Drone cinematography reaches new heights
A team of researchers from MIT’s Computer Science and Artificial Intelligence Laboratory (CSAIL) and ETH Zurich hope to make drone cinematography more accessible, simple, and reliable.
At the International Conference on Robotics and Automation later this month, the researchers will present a system that allows a director to specify a shot’s framing — which figures or faces appear where, at what distance. Then, on the fly, it generates control signals for a camera-equipped autonomous drone, which preserve that framing as the actors move.
As long as the drone’s information about its environment is accurate, the system also guarantees that it won’t collide with either stationary or moving obstacles.
“There are other efforts to do autonomous filming with one drone,” said Daniela Rus, an Andrew and Erna Viterbi Professor of Electrical Engineering and Computer Science at MIT and a senior author on the new paper. “They can follow someone, but if you turn 180°, then you will show your back to the drone. This is a much coarser approach than what we are able to do. With our solution, if you turn 180°, our drones are able to circle around and get back to your face. What we are able to do is richer and offers more ways to describe how you would like the scene.”
Joining Rus on the paper are Javier Alonso-Mora, who was a postdoc in her group when the work was done and is now an assistant professor of robotics at the Delft University of Technology; Tobias Nägeli, a graduate student at ETH Zurich and his advisor Otmar Hilliges, an assistant professor of computer science; and Alexander Domahidi, CTO of Embotech, an autonomous-systems company that spun out of ETH.
In the picture
With the new system, the user can specify how much of the screen a face or figure should occupy, what part of the screen it should occupy, and what the subject’s orientation toward the camera should be — straight on, profile, three-quarter view from either side, or over the shoulder. Those parameters can be set separately for any number of subjects; in tests at MIT, the researchers used compositions involving up to three subjects.
Usually, the maintenance of the framing will be approximate. Unless the actors are extremely well-choreographed, the distances between them, the orientations of their bodies, and their distance from obstacles will vary, making it impossible to meet all constraints simultaneously. But the user can specify how the different factors should be weighed against each other. Preserving the actors’ relative locations onscreen, for instance, might be more important than maintaining a precise distance, or vice versa. The user can also assign a weight to minimize occlusion, ensuring that one actor doesn’t end up blocking another from the camera.
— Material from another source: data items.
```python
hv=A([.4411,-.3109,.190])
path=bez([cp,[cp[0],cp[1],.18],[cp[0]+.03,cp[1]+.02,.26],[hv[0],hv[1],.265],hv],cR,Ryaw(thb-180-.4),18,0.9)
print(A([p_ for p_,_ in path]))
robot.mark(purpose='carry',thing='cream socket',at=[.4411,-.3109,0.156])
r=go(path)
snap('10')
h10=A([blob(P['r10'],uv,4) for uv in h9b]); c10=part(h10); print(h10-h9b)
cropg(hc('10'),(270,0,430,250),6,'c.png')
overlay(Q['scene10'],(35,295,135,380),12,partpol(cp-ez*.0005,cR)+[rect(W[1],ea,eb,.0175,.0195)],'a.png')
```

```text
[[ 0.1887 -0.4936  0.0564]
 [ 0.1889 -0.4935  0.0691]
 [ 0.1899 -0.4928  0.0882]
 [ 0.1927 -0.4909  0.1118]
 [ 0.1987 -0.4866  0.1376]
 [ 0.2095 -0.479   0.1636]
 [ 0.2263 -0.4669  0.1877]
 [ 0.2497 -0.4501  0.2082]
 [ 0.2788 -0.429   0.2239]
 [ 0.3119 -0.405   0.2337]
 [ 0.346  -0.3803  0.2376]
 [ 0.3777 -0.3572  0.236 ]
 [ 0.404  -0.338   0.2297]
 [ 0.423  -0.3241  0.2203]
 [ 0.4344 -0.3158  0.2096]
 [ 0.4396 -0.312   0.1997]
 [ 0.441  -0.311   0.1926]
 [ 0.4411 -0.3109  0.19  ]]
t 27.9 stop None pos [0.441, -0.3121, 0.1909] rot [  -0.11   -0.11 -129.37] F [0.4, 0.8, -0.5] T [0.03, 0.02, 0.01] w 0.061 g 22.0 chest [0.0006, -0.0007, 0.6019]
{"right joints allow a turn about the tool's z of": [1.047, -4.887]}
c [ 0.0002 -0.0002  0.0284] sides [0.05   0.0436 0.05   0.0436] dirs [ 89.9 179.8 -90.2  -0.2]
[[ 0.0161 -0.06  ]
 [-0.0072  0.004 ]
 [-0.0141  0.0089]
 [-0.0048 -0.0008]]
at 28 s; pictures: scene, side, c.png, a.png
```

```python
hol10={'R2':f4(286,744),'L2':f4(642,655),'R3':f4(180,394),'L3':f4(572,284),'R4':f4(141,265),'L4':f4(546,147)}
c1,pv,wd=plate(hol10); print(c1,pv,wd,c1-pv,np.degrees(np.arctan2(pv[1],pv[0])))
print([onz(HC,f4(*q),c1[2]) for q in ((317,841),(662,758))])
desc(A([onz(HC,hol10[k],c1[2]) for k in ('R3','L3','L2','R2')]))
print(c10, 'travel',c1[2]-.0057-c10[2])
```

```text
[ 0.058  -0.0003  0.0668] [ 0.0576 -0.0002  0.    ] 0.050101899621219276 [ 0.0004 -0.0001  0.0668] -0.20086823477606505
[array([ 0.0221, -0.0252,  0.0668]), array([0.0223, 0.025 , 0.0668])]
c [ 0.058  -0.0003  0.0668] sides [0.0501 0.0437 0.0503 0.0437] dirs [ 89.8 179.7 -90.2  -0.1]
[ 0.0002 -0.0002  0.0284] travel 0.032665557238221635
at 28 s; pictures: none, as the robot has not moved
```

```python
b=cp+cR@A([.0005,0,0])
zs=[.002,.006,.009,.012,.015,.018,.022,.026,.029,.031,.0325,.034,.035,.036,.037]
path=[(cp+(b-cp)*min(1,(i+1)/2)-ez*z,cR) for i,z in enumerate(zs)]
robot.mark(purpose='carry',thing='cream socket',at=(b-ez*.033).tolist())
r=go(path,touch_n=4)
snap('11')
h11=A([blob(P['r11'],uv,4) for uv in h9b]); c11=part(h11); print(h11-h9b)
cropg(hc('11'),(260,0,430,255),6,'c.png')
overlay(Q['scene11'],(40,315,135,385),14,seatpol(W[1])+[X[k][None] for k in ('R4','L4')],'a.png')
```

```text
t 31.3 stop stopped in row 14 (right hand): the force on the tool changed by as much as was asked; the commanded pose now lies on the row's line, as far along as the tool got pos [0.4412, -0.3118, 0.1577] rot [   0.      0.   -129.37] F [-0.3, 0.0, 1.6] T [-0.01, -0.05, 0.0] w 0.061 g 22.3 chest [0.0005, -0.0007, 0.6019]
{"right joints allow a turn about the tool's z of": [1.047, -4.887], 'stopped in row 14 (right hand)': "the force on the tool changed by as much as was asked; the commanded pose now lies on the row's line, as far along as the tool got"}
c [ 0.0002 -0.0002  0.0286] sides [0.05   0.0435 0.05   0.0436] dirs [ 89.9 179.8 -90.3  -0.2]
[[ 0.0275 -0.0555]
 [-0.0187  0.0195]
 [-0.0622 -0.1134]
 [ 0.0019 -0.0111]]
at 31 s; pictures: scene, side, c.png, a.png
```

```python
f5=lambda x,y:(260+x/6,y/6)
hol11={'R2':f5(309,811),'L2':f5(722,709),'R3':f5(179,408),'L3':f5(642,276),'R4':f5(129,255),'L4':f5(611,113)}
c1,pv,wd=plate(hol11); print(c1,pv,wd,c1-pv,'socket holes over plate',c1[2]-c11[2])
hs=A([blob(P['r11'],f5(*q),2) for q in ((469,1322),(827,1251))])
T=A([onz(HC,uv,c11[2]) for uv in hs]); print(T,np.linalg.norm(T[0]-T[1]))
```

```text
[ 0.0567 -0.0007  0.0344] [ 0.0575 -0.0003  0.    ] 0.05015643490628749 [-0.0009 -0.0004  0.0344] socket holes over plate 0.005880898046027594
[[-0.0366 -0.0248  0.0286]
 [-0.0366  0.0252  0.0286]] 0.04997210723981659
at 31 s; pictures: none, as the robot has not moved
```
The key to the system, Alonso-Mora explained, is that it continuously estimates the velocities of all of the moving objects in the drone’s environment and projects their locations a second or two into the future. This buys it a little time to compute optimal flight trajectories and also ensures that it can get recover smoothly if the drone needs to take evasive action to avoid collision.
The system updates its position projections about 50 times a second. Usually, the updates will have little effect on the drone’s trajectory, but the frequent updates ensure that the system can handle sudden changes of velocity.
The researchers tested the system at CSAIL’s motion-capture studio, using a quadrotor (four-propeller) drone. The motion-capture system provided highly accurate position data about the subjects, the studio walls, and the drone itself.
In one set of experiments, the subjects actively tried to collide with the drone, marching briskly toward it as it attempted to keep them framed within the shot. In all such cases, it avoided collision and immediately tried to resume the prescribed framing.